Sarah Isgur: Here's my rundown giving each Justice a score 1-10 with 1 being highly in favor of the admin and 10 being wildly against the admin based on the questions so far: Chief: 7 Thomas: 4 Alito: 3 Sotomayor: 10 Kagan: 9 Gorsuch: 8 Kavanaugh: 6 Barrett: 5 Jackson: 10....
David Lat: I think I'm pretty close to your ratings, Sarah—but with low confidence. Which is why it is conceivable to me (even if unlikely) that admin ekes out a 5-4 win.... [Gorsuch] was surprisingly tough on [ACLU lawyer] Wang in questioning.... I feel that the only justices I'm confident on are the obvious ones: Alito and Thomas for the administration, the three liberal justices for the challengers, and everyone else up for grabs. A 2-3-4 Court?

88 comments:
I need someone to explain to me why a person here on a visitor visa does not get counted in the census, but they do "count" if they are born here.
The Chinese use our slave-era law to their advantage. Chinese Child birth arrivals for sale - on purpose.
The law is abused and should be retired. This is a no-brainer.
Remember- Justice Roberts hates Trump - perhaps Trump should not be there.
If someone breaks into your house and has a baby there are you responsible for a lifetime of financial responsibility for that baby?
The middle ground is to rule congress has the authority to legislate who is "subject to the jurisdiction" of the US for purposes of citizenship at birth.

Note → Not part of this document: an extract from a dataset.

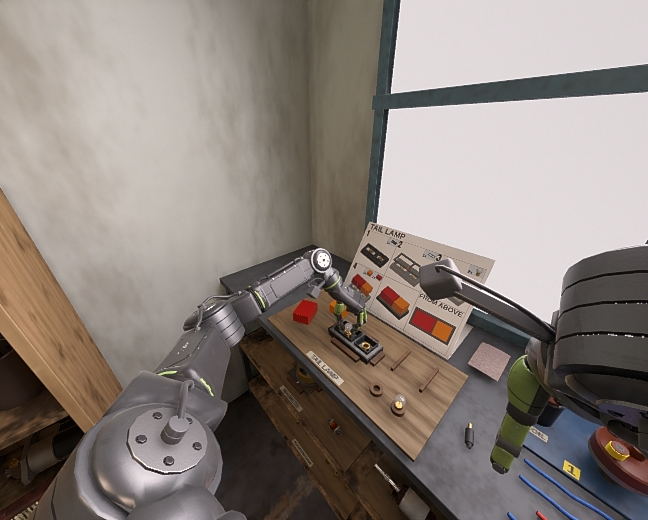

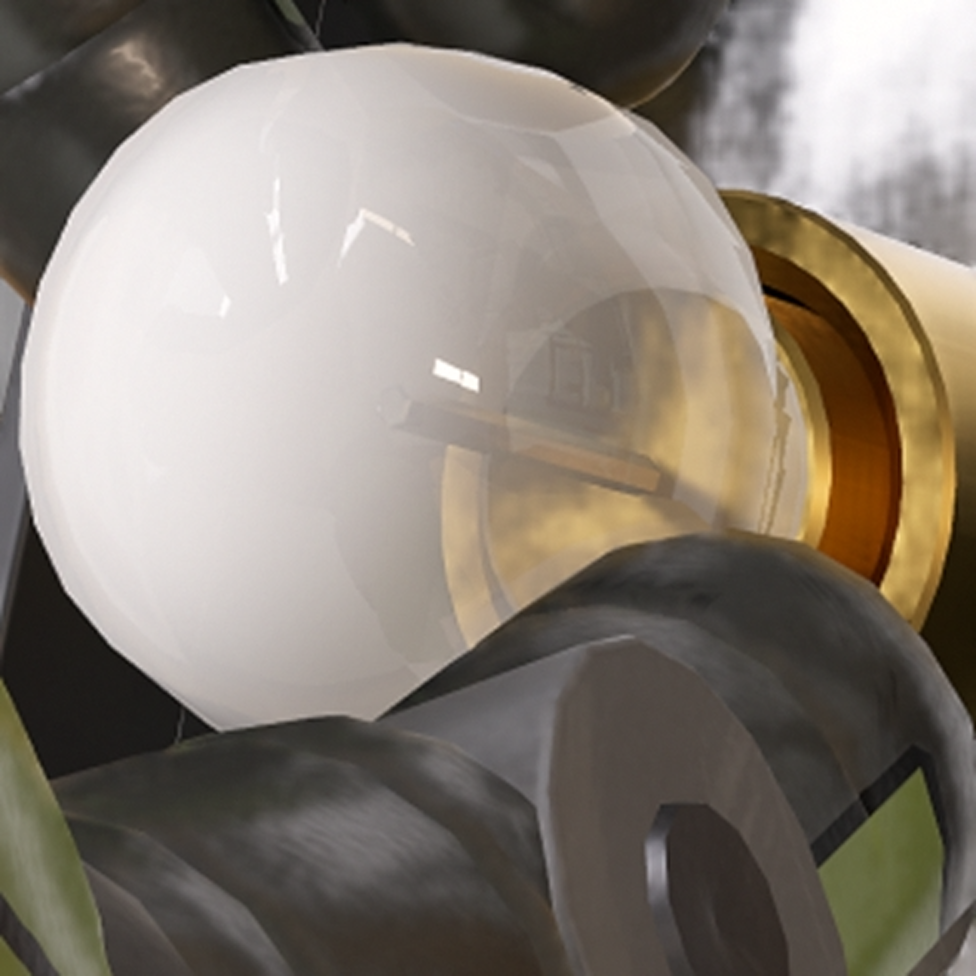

"US Solicitor General John Sauer brought up the fact that China has 500 birth tourism companies that bring people to the US to have children. 'That has no impact on the legal analysis...it's a new world, it's the same Constitution,' said Roberts."
If anything, a better indictment of the disadvantages we put ourselves at trying to remain a nation of laws, not men.
Peachy said...
The Chinese use our slave-era law to their advantage. Chinese Child birth arrivals for sale - on purpose.
The law is abused and should be retired. This is a no-brainer.
I don't necessarily disagree but the proper way to fix it is through an amendment to the Constitution, not a 5-4 decision that could be overturned by another court in a few years.
So if Trump loses his court case, I guess the next step is to revoke dual citizenship with their home countries, of all naturalized Americans. That would at least provide some clarity to those holding such status. Choose the US, or choose your birthplace. Seems "common sensical" to me.
Oh no no Mikee...the rest of the world must have our cake and eat it too!
And the more Roberts hates Trump, the more important it is for Trump to watch at the Supreme Court, in the front row of the public gallery, which is designated the seating for Presidents to observe the Court. Oh, you didn't know the Court desgnated a seat (at least a front row seat) for Presidents to watch the oral arguments? Kinda implies they welcome the observation by the Executive Branch of the goings on of the Jucidial Branch's highest court.
The "Living Constitution" caused a lot of harm, but this was always one big reason why "originalism" was inadequate. People can argue about how much the thinking of 1787 applies in the Aviation Era but in this matter the thinking of 1868 is clearly out of place in the Jet Age for very literal reasons.
Still, the amendment's framers did give Congress the power to enforce the amendment, by appropriate legislation. Constitutionally, the question isn't whether Trump can change the policy, but whether Congress can. Practically though, if Trump can't do it, it won't be done.
Add a question to the visa application that forces the applicant to attest that they are not coming to the US in order to give birth, and that any child born in the US during their stay relinquishes any claim to US citizenship, in advance. Since there's already a way to renounce citizenship, just make it an advance commitment.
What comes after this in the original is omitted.